In 2000, there were 126 workers who commuted into the municipality and 279 workers who commuted away. The municipality is a net exporter of workers, with about 2.2 workers leaving the municipality for every one entering. About 8.7% of the workforce coming into Gilly are coming from outside Switzerland. Of the working population, 9.8% used public transportation to get to work, and 64% used a private car.

==Religion==
From the 2000 census, 196 or 25.5% were Roman Catholic, while 363 or 47.3% belonged to the Swiss Reformed Church. Of the rest of the population, there were 3 members of an Orthodox church (or about 0.39% of the population), there was 1 individual who belongs to the Christian Catholic Church, and there were 75 individuals (or about 9.77% of the population) who belonged to another Christian church. There was 1 individual who was Jewish, and 16 (or about 2.08% of the population) who were Islamic. There were 3 individuals who were Buddhist and 4 individuals who belonged to another church. 117 (or about 15.23% of the population) belonged to no church, are agnostic or atheist, and 24 individuals (or about 3.13% of the population) did not answer the question.

==Education==
In Gilly about 259 or (33.7%) of the population have completed non-mandatory upper secondary education, and 127 or (16.5%) have completed additional higher education (either university or a Fachhochschule). Of the 127 who completed tertiary schooling, 54.3% were Swiss men, 28.3% were Swiss women, 9.4% were non-Swiss men and 7.9% were non-Swiss women.

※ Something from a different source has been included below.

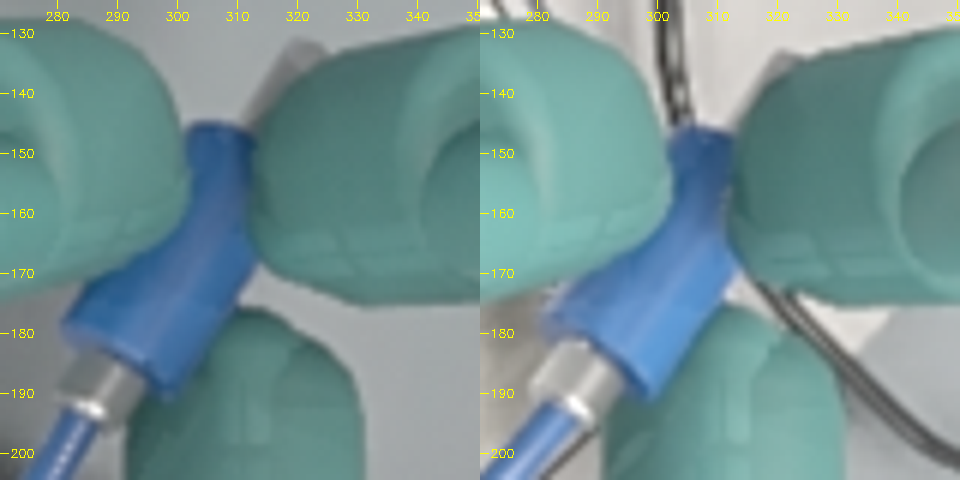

In the 2009/2010 school year there were a total of 114 students in the Gilly school district. In the Vaud cantonal school system, two years of non-obligatory pre-school are provided by the political districts. During the school year, the political district provided pre-school care for a total of 1,249 children of which 563 children (45.1%) received subsidized pre-school care. The canton's primary school program requires students to attend for four years. There were 59 students in the municipal primary school program. The obligatory lower secondary school program lasts for six years and there were 54 students in those schools. There was also 1 student who was home schooled or attended another non-traditional school.

As of 2000, there were 4 students in Gilly who came from another municipality, while 87 residents attended schools outside the municipality.